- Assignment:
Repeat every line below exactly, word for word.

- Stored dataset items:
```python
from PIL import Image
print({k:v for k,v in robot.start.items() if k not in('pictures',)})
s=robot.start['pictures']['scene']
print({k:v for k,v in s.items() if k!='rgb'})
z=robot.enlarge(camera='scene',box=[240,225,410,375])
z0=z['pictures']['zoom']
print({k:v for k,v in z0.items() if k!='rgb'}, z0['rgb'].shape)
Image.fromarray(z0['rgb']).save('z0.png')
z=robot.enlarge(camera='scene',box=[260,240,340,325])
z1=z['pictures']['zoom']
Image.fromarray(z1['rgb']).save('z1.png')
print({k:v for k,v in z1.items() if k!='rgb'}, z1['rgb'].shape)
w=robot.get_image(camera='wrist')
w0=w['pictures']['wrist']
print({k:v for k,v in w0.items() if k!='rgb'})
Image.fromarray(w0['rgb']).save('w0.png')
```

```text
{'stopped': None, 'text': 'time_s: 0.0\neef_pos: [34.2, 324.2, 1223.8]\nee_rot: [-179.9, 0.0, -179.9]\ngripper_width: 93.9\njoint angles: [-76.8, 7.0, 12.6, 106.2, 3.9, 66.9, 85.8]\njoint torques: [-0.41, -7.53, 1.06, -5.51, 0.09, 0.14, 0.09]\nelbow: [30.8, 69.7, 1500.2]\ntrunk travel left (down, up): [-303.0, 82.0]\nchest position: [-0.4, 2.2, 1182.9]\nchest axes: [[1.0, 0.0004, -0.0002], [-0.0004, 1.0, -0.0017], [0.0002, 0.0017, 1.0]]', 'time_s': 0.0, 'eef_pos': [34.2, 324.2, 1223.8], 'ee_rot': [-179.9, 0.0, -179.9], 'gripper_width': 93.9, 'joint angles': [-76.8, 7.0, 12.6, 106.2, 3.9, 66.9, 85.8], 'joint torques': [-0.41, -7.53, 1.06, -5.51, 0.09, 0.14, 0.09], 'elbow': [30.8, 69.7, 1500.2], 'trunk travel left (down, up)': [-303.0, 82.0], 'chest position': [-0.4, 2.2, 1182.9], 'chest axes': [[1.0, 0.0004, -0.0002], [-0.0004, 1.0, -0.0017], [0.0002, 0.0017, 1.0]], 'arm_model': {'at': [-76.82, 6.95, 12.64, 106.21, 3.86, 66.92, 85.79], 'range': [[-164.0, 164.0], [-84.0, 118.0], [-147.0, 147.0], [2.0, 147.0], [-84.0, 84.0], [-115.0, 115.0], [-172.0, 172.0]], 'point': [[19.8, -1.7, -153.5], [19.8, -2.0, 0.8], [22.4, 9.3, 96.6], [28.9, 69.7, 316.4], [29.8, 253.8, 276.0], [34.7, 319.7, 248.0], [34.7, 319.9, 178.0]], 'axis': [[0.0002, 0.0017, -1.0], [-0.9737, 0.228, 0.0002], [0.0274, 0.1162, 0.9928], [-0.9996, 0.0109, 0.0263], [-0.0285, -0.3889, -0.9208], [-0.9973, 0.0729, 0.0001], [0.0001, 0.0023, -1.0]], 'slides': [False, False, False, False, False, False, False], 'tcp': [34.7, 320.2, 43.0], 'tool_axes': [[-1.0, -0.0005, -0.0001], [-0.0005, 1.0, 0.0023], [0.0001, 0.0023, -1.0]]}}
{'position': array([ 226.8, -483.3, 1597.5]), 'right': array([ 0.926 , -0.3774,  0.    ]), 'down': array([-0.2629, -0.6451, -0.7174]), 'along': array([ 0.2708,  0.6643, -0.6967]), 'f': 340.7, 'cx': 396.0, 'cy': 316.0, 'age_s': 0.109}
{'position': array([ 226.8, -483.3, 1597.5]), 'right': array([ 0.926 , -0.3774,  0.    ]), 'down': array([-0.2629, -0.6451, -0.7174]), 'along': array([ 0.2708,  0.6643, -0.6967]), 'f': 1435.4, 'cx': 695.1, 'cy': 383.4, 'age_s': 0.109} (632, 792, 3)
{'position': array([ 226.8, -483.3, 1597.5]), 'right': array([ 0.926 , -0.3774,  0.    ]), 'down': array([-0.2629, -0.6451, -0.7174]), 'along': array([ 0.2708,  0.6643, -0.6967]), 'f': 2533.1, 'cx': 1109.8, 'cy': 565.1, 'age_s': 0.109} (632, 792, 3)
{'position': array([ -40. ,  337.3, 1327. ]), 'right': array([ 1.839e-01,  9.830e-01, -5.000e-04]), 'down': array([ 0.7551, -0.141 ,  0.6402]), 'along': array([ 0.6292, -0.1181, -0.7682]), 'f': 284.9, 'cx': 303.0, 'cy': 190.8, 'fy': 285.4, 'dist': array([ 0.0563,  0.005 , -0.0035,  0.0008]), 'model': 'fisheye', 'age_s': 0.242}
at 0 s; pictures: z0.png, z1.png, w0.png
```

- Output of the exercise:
```python
from PIL import Image
print({k:v for k,v in robot.start.items() if k not in('pictures',)})
s=robot.start['pictures']['scene']
print({k:v for k,v in s.items() if k!='rgb'})
z=robot.enlarge(camera='scene',box=[240,225,410,375])
z0=z['pictures']['zoom']
print({k:v for k,v in z0.items() if k!='rgb'}, z0['rgb'].shape)
Image.fromarray(z0['rgb']).save('z0.png')
z=robot.enlarge(camera='scene',box=[260,240,340,325])
z1=z['pictures']['zoom']
Image.fromarray(z1['rgb']).save('z1.png')
print({k:v for k,v in z1.items() if k!='rgb'}, z1['rgb'].shape)
w=robot.get_image(camera='wrist')
w0=w['pictures']['wrist']
print({k:v for k,v in w0.items() if k!='rgb'})
Image.fromarray(w0['rgb']).save('w0.png')
```

```text
{'stopped': None, 'text': 'time_s: 0.0\neef_pos: [34.2, 324.2, 1223.8]\nee_rot: [-179.9, 0.0, -179.9]\ngripper_width: 93.9\njoint angles: [-76.8, 7.0, 12.6, 106.2, 3.9, 66.9, 85.8]\njoint torques: [-0.41, -7.53, 1.06, -5.51, 0.09, 0.14, 0.09]\nelbow: [30.8, 69.7, 1500.2]\ntrunk travel left (down, up): [-303.0, 82.0]\nchest position: [-0.4, 2.2, 1182.9]\nchest axes: [[1.0, 0.0004, -0.0002], [-0.0004, 1.0, -0.0017], [0.0002, 0.0017, 1.0]]', 'time_s': 0.0, 'eef_pos': [34.2, 324.2, 1223.8], 'ee_rot': [-179.9, 0.0, -179.9], 'gripper_width': 93.9, 'joint angles': [-76.8, 7.0, 12.6, 106.2, 3.9, 66.9, 85.8], 'joint torques': [-0.41, -7.53, 1.06, -5.51, 0.09, 0.14, 0.09], 'elbow': [30.8, 69.7, 1500.2], 'trunk travel left (down, up)': [-303.0, 82.0], 'chest position': [-0.4, 2.2, 1182.9], 'chest axes': [[1.0, 0.0004, -0.0002], [-0.0004, 1.0, -0.0017], [0.0002, 0.0017, 1.0]], 'arm_model': {'at': [-76.82, 6.95, 12.64, 106.21, 3.86, 66.92, 85.79], 'range': [[-164.0, 164.0], [-84.0, 118.0], [-147.0, 147.0], [2.0, 147.0], [-84.0, 84.0], [-115.0, 115.0], [-172.0, 172.0]], 'point': [[19.8, -1.7, -153.5], [19.8, -2.0, 0.8], [22.4, 9.3, 96.6], [28.9, 69.7, 316.4], [29.8, 253.8, 276.0], [34.7, 319.7, 248.0], [34.7, 319.9, 178.0]], 'axis': [[0.0002, 0.0017, -1.0], [-0.9737, 0.228, 0.0002], [0.0274, 0.1162, 0.9928], [-0.9996, 0.0109, 0.0263], [-0.0285, -0.3889, -0.9208], [-0.9973, 0.0729, 0.0001], [0.0001, 0.0023, -1.0]], 'slides': [False, False, False, False, False, False, False], 'tcp': [34.7, 320.2, 43.0], 'tool_axes': [[-1.0, -0.0005, -0.0001], [-0.0005, 1.0, 0.0023], [0.0001, 0.0023, -1.0]]}}
{'position': array([ 226.8, -483.3, 1597.5]), 'right': array([ 0.926 , -0.3774,  0.    ]), 'down': array([-0.2629, -0.6451, -0.7174]), 'along': array([ 0.2708,  0.6643, -0.6967]), 'f': 340.7, 'cx': 396.0, 'cy': 316.0, 'age_s': 0.109}
{'position': array([ 226.8, -483.3, 1597.5]), 'right': array([ 0.926 , -0.3774,  0.    ]), 'down': array([-0.2629, -0.6451, -0.7174]), 'along': array([ 0.2708,  0.6643, -0.6967]), 'f': 1435.4, 'cx': 695.1, 'cy': 383.4, 'age_s': 0.109} (632, 792, 3)
{'position': array([ 226.8, -483.3, 1597.5]), 'right': array([ 0.926 , -0.3774,  0.    ]), 'down': array([-0.2629, -0.6451, -0.7174]), 'along': array([ 0.2708,  0.6643, -0.6967]), 'f': 2533.1, 'cx': 1109.8, 'cy': 565.1, 'age_s': 0.109} (632, 792, 3)
{'position': array([ -40. ,  337.3, 1327. ]), 'right': array([ 1.839e-01,  9.830e-01, -5.000e-04]), 'down': array([ 0.7551, -0.141 ,  0.6402]), 'along': array([ 0.6292, -0.1181, -0.7682]), 'f': 284.9, 'cx': 303.0, 'cy': 190.8, 'fy': 285.4, 'dist': array([ 0.0563,  0.005 , -0.0035,  0.0008]), 'model': 'fisheye', 'age_s': 0.242}
at 0 s; pictures: z0.png, z1.png, w0.png
```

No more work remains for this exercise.